Uno dopo l’altro, i passaggi a livello si alzano come per magia, scrive. La Roma è un treno ad alta velocità che salta tutte le stazioni intermedie, come si fermerebbe invece un Intercity (magari di fabbricazione portoghese, suggeriscono i maliziosi). Alla guida della locomotiva, lanciata in campionato verso la Champions e in Europa League verso i quarti, c’è lui: più che mai, Daniele De Rossi.

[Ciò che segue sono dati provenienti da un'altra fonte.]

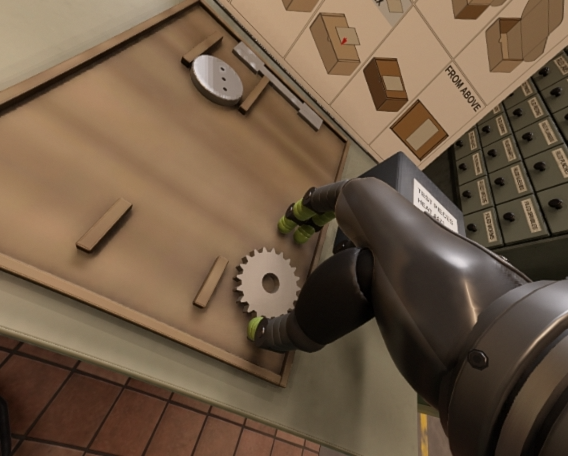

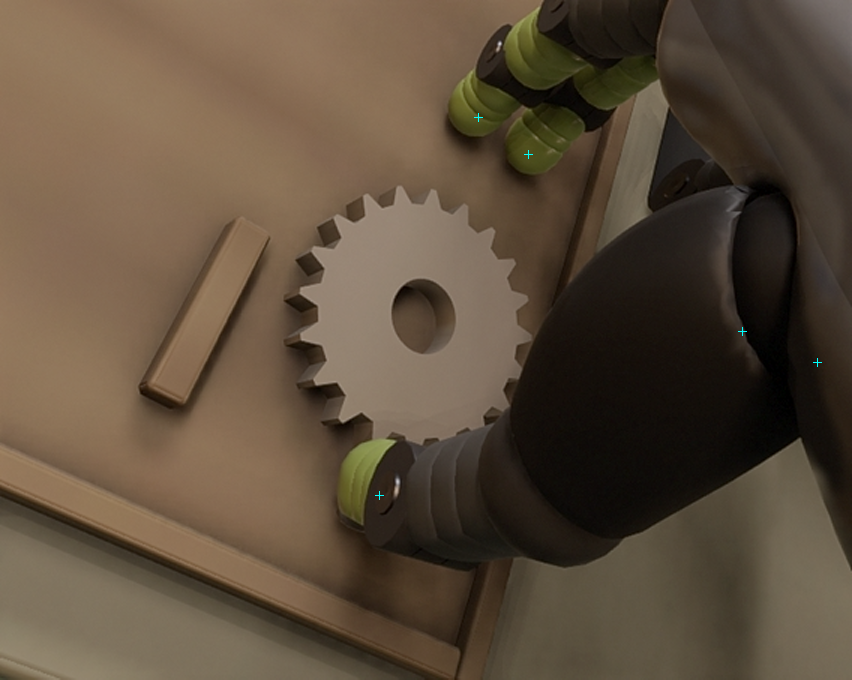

Il vero Special One romanista, il vero genio della sfida col Brighton dell’alter ego De Zerbi, capace com’è di viaggiare in A con la media da scudetto di 2,6 punti a partita e in Europa con un analogo trend di 2,6 gol a gara: numeri ormai superiori per importanza al suo illustre predecessore in panchina, José Mourinho (1,5 punti e 1,7 reti).
Quant’è speciale DDR lo dicono innanzitutto i tifosi, ammaliati dal carisma del nuovo allenatore, barbuto e con i suoi occhi intrisi di furore agonistico. Ma lo dice soprattutto la contabilità da “10 e lode” di un percorso di 50 giorni rapido e convincente: in 10 gare solo una sconfitta con l’Inter.
Per nulla sopraffatto dalla potenziale grandezza della sua fama, De Rossi si è preso ormai la copertina puntando sul gioco e su una Roma versatile e coraggiosa, che gioca con 4-3-3 di base, ma che cambia spesso anche in partita: con il 4-2-3-1, il 3-5-2, il 5-4-1, il 4-1-4-1 o il 3-4-2-1.
Una conferma del calcio moderno di DDR, che impiega 5 giocatori in ogni situazione offensiva con una regolarità, un fraseggio e continue verticalizzazioni che non appartenevano alla squadra di Mou: i tre del tridente, la mezzala offensiva (Pellegrini) che spesso si alza quasi in posizione di trequarti e uno dei due terzini che si sovrappone e diventa un attaccante aggiunto: soprattutto Spinazzola a sinistra, che attraversa un ottimo momento di forma e sa fornire cross col contagiri.
Ma è non solo la fase offensiva il valore aggiunto di questa Roma. Tutti hanno compiti difensivi, compresi Dybala e Lukaku. Che rincorrono i portatori di palla anche nei minuti finali, quando la stanchezza si fa sentire. E non sarà difficile, anche per i più distratti, trarre a questo punto la morale: che una squadra è veramente tale solo se è completa; che il talento non è un salvacondotto che esenta dal sacrificio e che nel calcio moderno di DDR sei perdente se non fai entrambe le fasi.
E su quel treno dei desideri in corsa, peraltro, sono saliti tutti. Chi era già a bordo, come i Paredes (migliore in campo col Brighton), gli El Shaarawy e i Pellegrini, è diventato preponderante e ha aumentato il proprio valore di mercato. Chi è salito in seguito ha trovato dopo Mou una redenzione calcistica inattesa, basti pensare a Svilar, diventato portiere di livello internazionale, e a Celik.